Foi na região missioneira que nasceu a cultura gaúcha, como o chimarrão, herança legítima do guarani, a criação do gado, introduzida pelos jesuítas em 1634, e em conseqüência o churrasco, prato típico de nossa terra, o cavalo também foi trazido pelos padres da Companhia de Jesus e se tornou companheiro inseparável do gaúcho.

Antes de chegar ao seu final, no Caaró, a Trilha passa pelo sitio arqueológico de São Nicolau, depois na cidade de Pirapó, cruza o rio Ijui e entra nas terras do município de Roque Gonzales, passa pela cruz onde foi abandonado o corpo do mártir João de Castilhos e chega ao santuário de Assunção do Ijui. Dali segue para o Cerro do Inhacurutum, importantes na história da resistência aos padres que foi comandada pelo cacique Nheçu, o qual morava nessa área e não aceitou o novo modelo de vida e a nova religião trazida de além mar.

Foi Nheçu que liderou a ação dos guaranis que resultou na morte dos três padres jesuítas. Após a morte dos padres houve a reação dos índios já catequizados que empreenderam feroz combate aos índios de Nheçu, matando aproximadamente 200 índios liderados pelo demoníaco cacique. Nesses combates os índios fiéis aos padres receberam a ajuda do estancieiro de Corrientes, Manuel Cabral de Alpoim e derrotaram o cacique Nheçu, que acabou desaparecendo, sem que se saiba ao certo o fim que levou, se morto em combate, prisioneiro o se conseguiu fugir pelas águas do Uruguai, rio acima.

Depois de Roque Gonzales, a trilha passa ainda pelo próspero município de São Pedro do Butiá, onde se encontra o imponente Monumento Germânico Missioneiro e segue para o município de Rolador, passando pelo local onde existiu a Redução de Nossa Senhora da Candelária.
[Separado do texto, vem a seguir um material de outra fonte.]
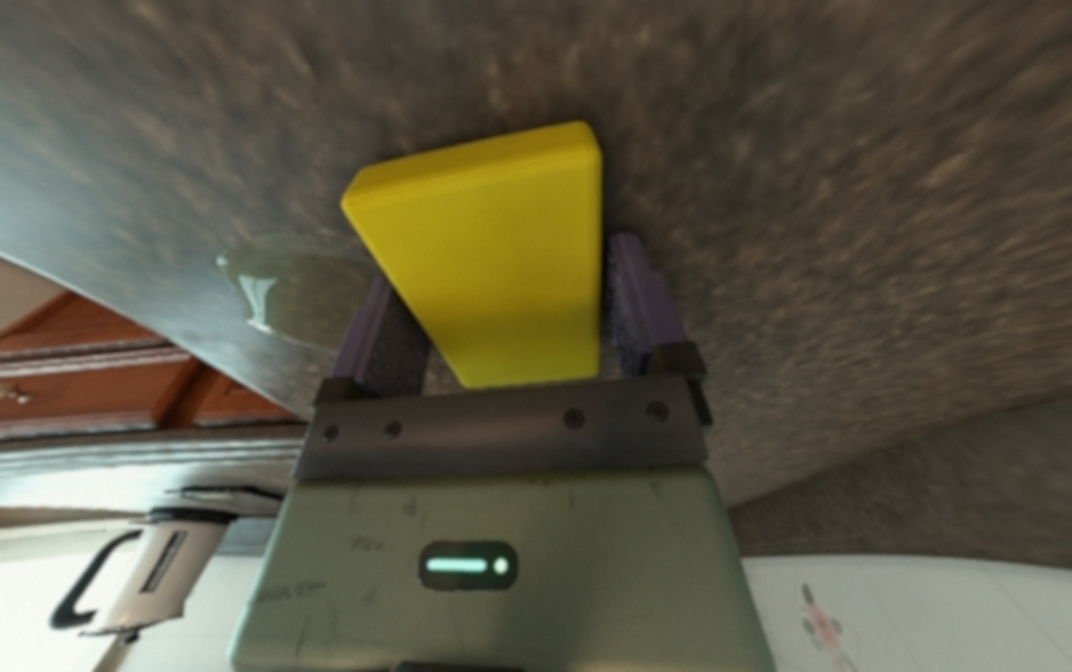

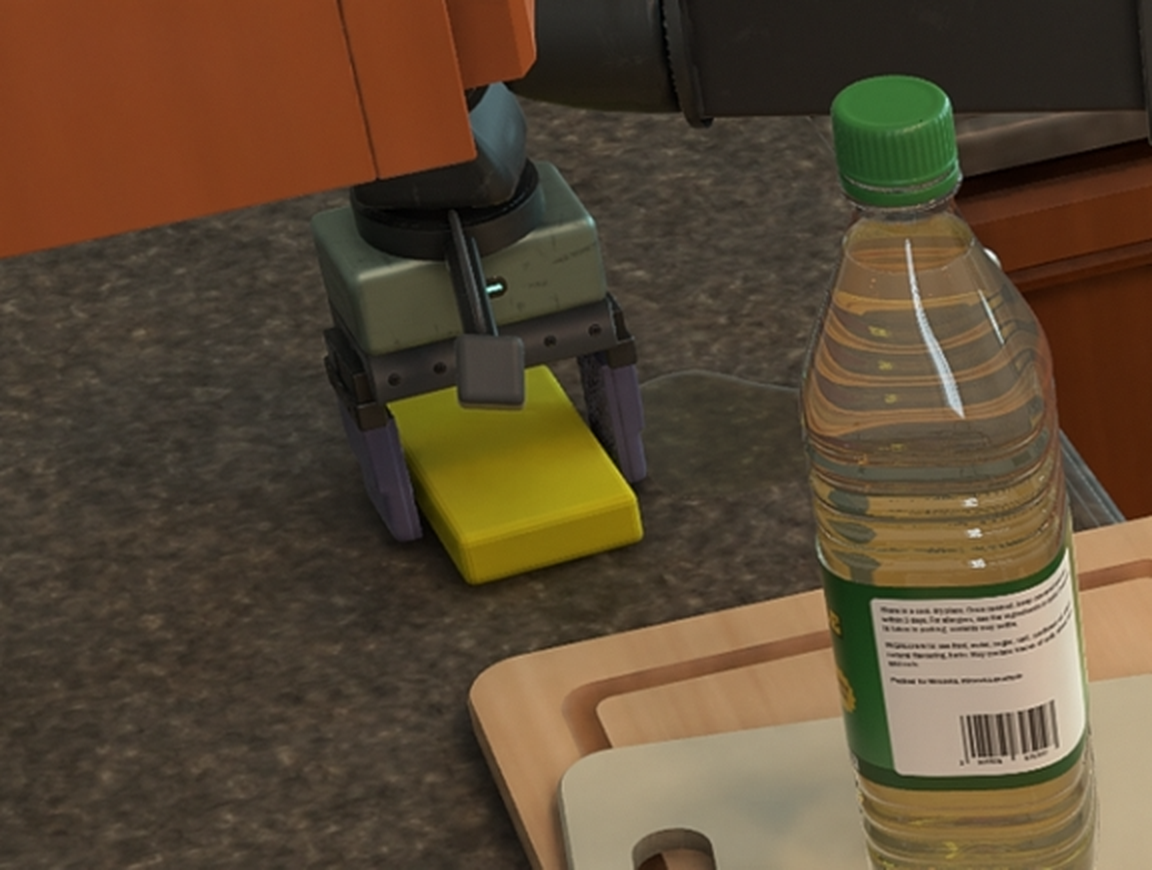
Do município de Rolador, a trilha segue rumo à cidade de Caibaté em cuja praça central recentemente foi feito um monumento que homenageia os Santos Mártires das Missões e dali segue até o Santuário do Caaró.

Valorizar o meio ambiente:

A Trilha dos Santos Mártires valoriza o ambiente natural, sendo ela feita em estrada de chão batido e em alguns lugares em trilhas no meio de áreas de matas. Também se sobe no Cerro Inhacurutum, que é o ponto topográfico mais alto de toda a região missioneira. Em todas as paradas nas comunidades para refeições e pernoites, além de se falar na ação evangelizadora dos jesuítas e na história da região, são feitos comentários sobre a importância de valorizar a natureza como meta para melhorar a qualidade de vida da população.